My father was dry-heaving into the toilet and then he spewed a thick clear fluid. His eyes were open. Wide open.

“Thank you, God! Thank you, Jesus!”

I gave her our address. “He’s awake,” I added. “He came out of it but he’s still shaky and puking.”

“Has he ever had a seizure before?”

“Are you okay? You’re all sweaty.” Nervous laughter. “You need a shower.”

“No. Epilepsy runs in his family, though.”

“Okay. A unit is on its way. The paramedics should be there within six minutes. Until then try to keep him awake and keep him calm. If he goes back into it, pull his chin up so he doesn’t bite off his tongue.”

I replaced the receiver and peered into the bathroom. My mother was sitting against the old wall heater with her arms around my father’s chest and she was smiling and trying not to panic.

“An ambulance is coming,” I said. “Are you okay?”

“Babe, can you get up? Try to get up. You need to brush your teeth before they can see you.”

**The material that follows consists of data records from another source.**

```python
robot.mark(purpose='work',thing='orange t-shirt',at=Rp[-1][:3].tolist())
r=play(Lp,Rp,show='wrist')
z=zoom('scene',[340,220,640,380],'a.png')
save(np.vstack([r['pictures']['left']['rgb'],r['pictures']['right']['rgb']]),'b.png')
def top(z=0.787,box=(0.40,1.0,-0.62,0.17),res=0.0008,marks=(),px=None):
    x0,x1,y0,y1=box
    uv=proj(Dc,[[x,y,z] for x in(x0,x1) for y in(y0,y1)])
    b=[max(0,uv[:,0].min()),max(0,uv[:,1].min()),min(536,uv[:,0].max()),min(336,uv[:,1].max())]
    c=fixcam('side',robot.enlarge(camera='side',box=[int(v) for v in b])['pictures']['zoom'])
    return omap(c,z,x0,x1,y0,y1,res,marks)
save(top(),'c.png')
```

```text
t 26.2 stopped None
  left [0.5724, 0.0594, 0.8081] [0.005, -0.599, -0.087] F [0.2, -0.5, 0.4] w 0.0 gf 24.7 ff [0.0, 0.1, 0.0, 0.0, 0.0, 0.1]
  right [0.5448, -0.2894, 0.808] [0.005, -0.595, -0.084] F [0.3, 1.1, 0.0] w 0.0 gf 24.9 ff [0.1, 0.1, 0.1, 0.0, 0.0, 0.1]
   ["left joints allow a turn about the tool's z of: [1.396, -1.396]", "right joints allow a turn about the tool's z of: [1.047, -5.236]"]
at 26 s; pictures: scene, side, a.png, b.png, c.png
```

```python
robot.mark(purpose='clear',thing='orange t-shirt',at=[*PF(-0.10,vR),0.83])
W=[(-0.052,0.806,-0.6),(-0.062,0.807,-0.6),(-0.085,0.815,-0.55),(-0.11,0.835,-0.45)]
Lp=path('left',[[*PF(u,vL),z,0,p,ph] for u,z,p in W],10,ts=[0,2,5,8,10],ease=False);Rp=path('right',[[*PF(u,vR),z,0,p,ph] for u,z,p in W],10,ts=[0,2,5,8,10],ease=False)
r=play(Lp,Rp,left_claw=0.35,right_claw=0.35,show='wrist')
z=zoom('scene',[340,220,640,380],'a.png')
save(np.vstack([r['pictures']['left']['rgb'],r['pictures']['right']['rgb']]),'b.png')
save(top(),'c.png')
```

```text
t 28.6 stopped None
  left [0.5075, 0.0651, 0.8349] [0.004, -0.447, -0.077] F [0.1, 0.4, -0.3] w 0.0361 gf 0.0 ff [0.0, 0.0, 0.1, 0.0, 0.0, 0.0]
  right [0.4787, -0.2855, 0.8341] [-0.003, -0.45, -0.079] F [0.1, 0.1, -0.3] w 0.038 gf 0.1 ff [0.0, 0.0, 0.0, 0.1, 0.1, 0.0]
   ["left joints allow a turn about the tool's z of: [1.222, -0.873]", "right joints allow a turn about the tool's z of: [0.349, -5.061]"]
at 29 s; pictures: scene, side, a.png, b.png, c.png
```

“I don’t know. Ooooh…” More dry-heaving.

She used to make me brush my teeth before going to the dentist to get them cleaned. I went to open the door for the paramedics when they arrived and as I walked away I turned and saw that she had him standing, doubled over, but standing. He was rinsing his mouth out in the sink. My fiancé came and hugged me from behind as I let the paramedics in and she said, “You’re handling this really well. I thought it would be like the time they came for my mom. Remember? I thought they were going to have to take you away too.”

“I know. I got better, I guess.”

She hugged me from behind and put her head on my shoulder as we watched the men come and take my father to the sofa and set him down and ask him questions and we watched my mother answer them and they told her to let him answer for himself and then we watched them take him away on a stretcher down the front steps to the ambulance. I saw the red lights flashing like cherry prisms on the white door and then they were gone. The house was empty and still. Except for us. We sat down on the sofa where they had inquisitioned my father and she told me she was proud of me and I told her that I felt sick and then I got my jacket and we left for the hospital.

It turned out to be a severe case of dehydration. He was fine the next day.